Dark'n'Stormy, made with ginger beer and fresh lime

I've found it extremely difficult to get started on this post. The history of rum is inextricably tied up with the history of slavery and the UK's part in it. I was educated in one of the cities most involved in that trade and witnessed some of its continuing legacy of poverty, discrimination and oppression. Learning at a university that had been endowed by merchants who had owned slave ships means that I am also a beneficiary of slavery, too. Recent events have made me acutely aware of the risk of causing hurt by what I write, and I hope you will be gentle in correcting me where I have been insensitive.

Portuguese colonists brought sugar cane to Brazil from Madeira. The soil and climate suited sugar well. However, sugar cultivation is labour-intensive and enslaved people were brought to the colony as cheap labour. The Portuguese also brought copper pot-stills, which they used to distill the fermented cane juice. Although sometimes referred to as "Brazilian rum," it is more properly called cachaça. It is regarded as a separate category from rum and appreciated on its own terms. Modern cachaça is usually bottled at source, but is sometimes aged in wooden barrels, for a smoother finish and distinctive flavour from the different woods used.

A modern blend of rums
from Barbados, Jamaica and Guyana


In the early years of the seventeenth century, traders brought sugar canes and slavery from Brazil to Barbados. Barbados has a perfect climate for the production of sugar, and it was here that our familiar rum was born. Bajan rum differs from cachaça in that the liquor used is fermented from cane molasses. Molasses is the dark, deeply flavoured residue left after the cane juice has been boiled and the sugar crystals removed. Plantation slaves noticed that it naturally ferments, due to yeast spores in the air, and could be used to make liquor. The slow, natural fermentation retains much of the depth of flavour of the molasses, even after distillation. The colour comes from the oak barrels in which it is aged, typically 5-7 years, and from the addition of caramel prior to bottling.
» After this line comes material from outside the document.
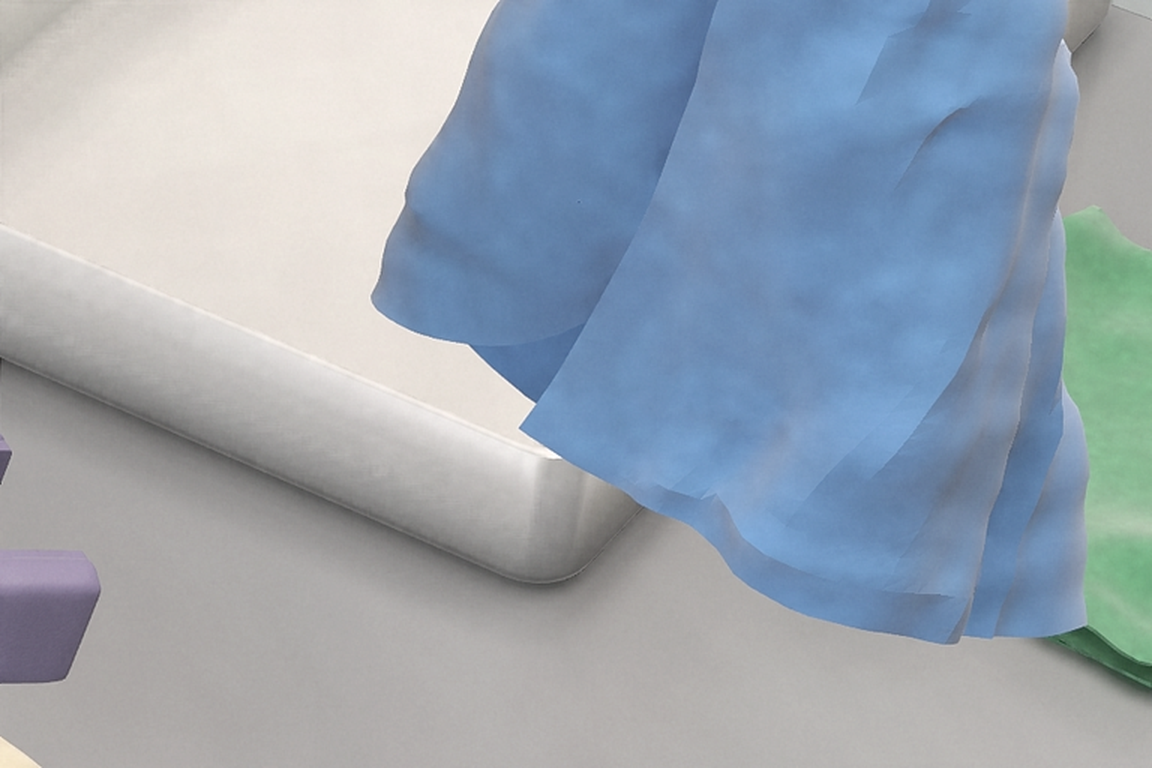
Similar old-style, dark rums are produced in Jamaica and Guyana, each with their own particular character, derived from the flavours concentrated in the molasses.

From Barbados, sugar cultivation, and with it rum production, spread throughout the Caribbean. Colonists from Britain, Spain and France overran the islands, establishing sugar and tobacco plantations and bringing enslaved people wherever they settled. Islands such as Cuba, Puerto Rico and the Virgin Islands produce a lighter spirit, fermenting the molasses more quickly, using cultivated yeast. Today, these rums are typically aged 3-5 years and coloured with a little caramel. Almost all rums are blended so a bottle may contain spirit much older than that.

Caribbean molasses was transported to New England, where colonists developed their own style of rum. The cooler climate meant that the fermentation was slower, and dependent on cultivated yeasts. The rum was heavier and drier that that of the Caribbean and often bottled at a higher alcohol level. There are still plenty of excellent rums produced in the region, but they are often difficult to source outside the US.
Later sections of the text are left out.